Marcus, an appointee of former Democratic President Bill Clinton, pointed to the large number of people who lack health insurance and said their inability to pay for health care has a “profound effect” on commerce.

“There is a less of a chance that an individual will go through his entire life without ever consuming health-care services than there is that he will win the Irish Sweepstakes at the very moment he is struck by lightning,” Marcus wrote. “Nor are there more than a miniscule number of Americans who could afford to take on the financial risk of a personal medical catastrophe out of their own pockets.”

But Hull, a Clinton appointee, and Dubina, an appointee of Republican former President George H.W. Bush, said the Supreme Court has never interpreted the Commerce Clause to allow Congress to “dictate the financial decisions of Americans through an economic mandate.”

“In sum, the individual mandate is breathtaking in its expansive scope,” Hull and Dubina wrote jointly. “It regulates those who have not entered the health care market at all. It regulates those who have entered the health care market but have not entered the insurance market (and have no intention of doing so).”

It remained unclear Friday when the Supreme Court might take up the constitutionality of the health law. It also is unclear whether justices would consider the 11th Circuit decision or one of several other cases that have drawn mixed rulings from judges across the country.

But state Rep. Matt Hudson, a Naples Republican who is a critic of the federal law, said the rulings by the appeals court and Vinson are a sign that the individual mandate could be found unconstitutional.

“This is a very good indicator that what we have been saying all along is in fact correct,” said Hudson, the House’s chief health budget writer.

By Jim Saunders
The News Service of Florida

Comments

5 Responses to “Another Appeals Court Rejects Federal Health Care Law”

  1. David Huie Green on August 15th, 2011 1:53 pm

    REGARDING:
    ” “The People” no longer have control of the government!”

    The Constitution is the ultimate control of the federal government.
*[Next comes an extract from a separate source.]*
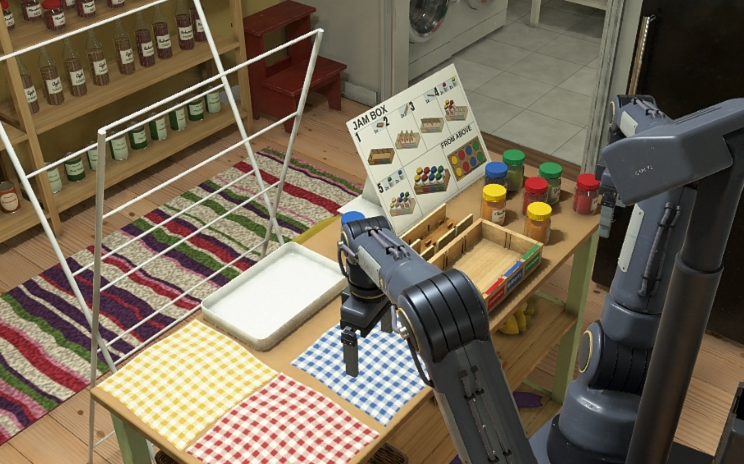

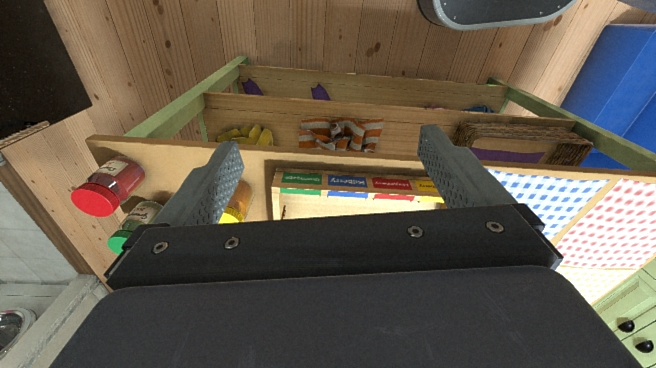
It spells out what they are empowered to do and what they are forbidden to do. If they overstep their authority under the Constitution, the Constitutionally established branch of the federal government, the judiciary, is to let them know. If they fail to do so or do so improperly or ignore the judiciary, the Constitution allows for amendment to force the question or change the ground rules.
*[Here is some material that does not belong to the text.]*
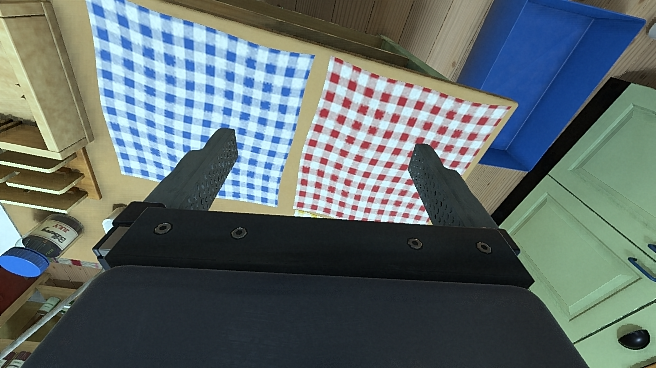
    The government does several things I believe violate its limited enumerated powers, but most people either disagree or don’t care, so the people are still in control.
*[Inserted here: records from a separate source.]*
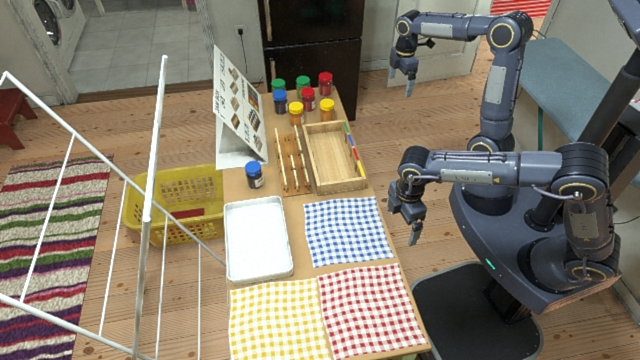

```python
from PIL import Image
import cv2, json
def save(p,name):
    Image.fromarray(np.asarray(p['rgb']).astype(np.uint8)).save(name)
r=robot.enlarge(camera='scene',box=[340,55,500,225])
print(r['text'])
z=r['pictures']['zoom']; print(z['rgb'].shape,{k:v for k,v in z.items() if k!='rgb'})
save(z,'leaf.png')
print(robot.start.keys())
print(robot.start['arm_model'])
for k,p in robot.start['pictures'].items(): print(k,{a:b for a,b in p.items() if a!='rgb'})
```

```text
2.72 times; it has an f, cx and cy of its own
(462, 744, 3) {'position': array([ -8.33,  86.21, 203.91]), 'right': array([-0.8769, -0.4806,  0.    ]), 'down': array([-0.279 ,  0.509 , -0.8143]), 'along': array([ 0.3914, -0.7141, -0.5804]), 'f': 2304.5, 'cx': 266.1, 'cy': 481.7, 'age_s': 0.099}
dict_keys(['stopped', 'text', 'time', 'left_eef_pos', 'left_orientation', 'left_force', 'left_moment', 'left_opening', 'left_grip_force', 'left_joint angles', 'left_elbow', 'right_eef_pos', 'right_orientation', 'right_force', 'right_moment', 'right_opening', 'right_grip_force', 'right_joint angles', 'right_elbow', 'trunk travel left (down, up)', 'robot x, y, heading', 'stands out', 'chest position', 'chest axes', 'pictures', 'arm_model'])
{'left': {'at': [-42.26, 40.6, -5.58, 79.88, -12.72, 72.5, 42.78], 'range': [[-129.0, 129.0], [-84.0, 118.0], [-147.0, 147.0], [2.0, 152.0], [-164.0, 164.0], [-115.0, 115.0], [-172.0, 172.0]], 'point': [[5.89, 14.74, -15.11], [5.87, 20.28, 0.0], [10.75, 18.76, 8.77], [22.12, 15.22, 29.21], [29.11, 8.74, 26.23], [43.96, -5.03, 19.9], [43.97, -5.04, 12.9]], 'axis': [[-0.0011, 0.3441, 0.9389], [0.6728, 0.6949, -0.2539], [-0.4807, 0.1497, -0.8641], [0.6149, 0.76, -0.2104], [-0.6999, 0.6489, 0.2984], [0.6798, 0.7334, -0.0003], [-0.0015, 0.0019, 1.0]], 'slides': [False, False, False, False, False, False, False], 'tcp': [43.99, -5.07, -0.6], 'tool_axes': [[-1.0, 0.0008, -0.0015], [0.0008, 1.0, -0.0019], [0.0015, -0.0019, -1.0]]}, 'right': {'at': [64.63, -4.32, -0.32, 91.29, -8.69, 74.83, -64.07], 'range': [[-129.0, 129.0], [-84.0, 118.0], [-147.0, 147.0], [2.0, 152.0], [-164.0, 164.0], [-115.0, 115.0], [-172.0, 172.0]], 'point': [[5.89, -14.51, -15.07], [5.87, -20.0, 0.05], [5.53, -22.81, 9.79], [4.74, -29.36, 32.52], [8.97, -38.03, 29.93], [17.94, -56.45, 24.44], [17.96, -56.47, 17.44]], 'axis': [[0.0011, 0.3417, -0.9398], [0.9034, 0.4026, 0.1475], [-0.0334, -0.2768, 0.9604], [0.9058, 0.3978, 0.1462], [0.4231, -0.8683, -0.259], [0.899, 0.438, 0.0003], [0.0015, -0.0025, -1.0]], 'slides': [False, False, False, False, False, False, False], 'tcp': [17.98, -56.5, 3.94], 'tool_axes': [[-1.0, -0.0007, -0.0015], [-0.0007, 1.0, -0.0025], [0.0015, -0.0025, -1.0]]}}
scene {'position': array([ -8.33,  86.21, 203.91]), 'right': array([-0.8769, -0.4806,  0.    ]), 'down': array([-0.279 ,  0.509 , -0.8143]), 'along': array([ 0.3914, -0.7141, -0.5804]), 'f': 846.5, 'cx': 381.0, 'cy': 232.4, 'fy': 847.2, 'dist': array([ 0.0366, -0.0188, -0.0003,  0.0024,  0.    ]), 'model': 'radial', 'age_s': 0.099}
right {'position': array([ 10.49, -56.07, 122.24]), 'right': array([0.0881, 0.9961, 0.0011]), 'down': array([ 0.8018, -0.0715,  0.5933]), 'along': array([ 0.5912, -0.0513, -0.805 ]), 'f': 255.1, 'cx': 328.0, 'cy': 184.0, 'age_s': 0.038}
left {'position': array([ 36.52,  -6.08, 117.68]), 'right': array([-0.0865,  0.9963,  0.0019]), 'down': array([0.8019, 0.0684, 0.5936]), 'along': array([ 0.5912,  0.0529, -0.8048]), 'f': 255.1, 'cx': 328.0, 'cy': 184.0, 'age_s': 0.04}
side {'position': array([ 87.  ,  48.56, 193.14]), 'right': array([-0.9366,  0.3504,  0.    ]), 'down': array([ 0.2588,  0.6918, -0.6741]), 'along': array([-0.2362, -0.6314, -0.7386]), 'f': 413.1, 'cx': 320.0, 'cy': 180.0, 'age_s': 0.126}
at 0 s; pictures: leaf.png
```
    David thinking The People have
    all the control we wish to exert

  2. 429SCJ on August 13th, 2011 7:38 pm

    When The Chairman and Joint Chiefs take command, they will do a much better job than the despot clowns we elected.

  3. huh on August 13th, 2011 5:46 pm

    Its very sad that the USA doesn’t have full universal healthcare for all. Other countries can do it, not sure why the usa falls behind

  4. INSURED on August 13th, 2011 9:25 am

    An Alabama employer has presented it’s employees a health insurance package. The employer is saying they are trying to get their own system into place before this law goes into effect, if they don’t they will be forced to pay for gov’t insurance. So far so good, but here is where it gets fuzzy, they are saying if the employee is not on a health insurance plan already they must get on one or accept the one that has been presented or face TERMINATION. Just wondering if this is even legal. I’m sure it is, i would think they(the employer) would have their bases covered before putting a plan like this into action.

  5. joe on August 13th, 2011 2:39 am

    this is an example of what happens when “The People” no longer have control of the government!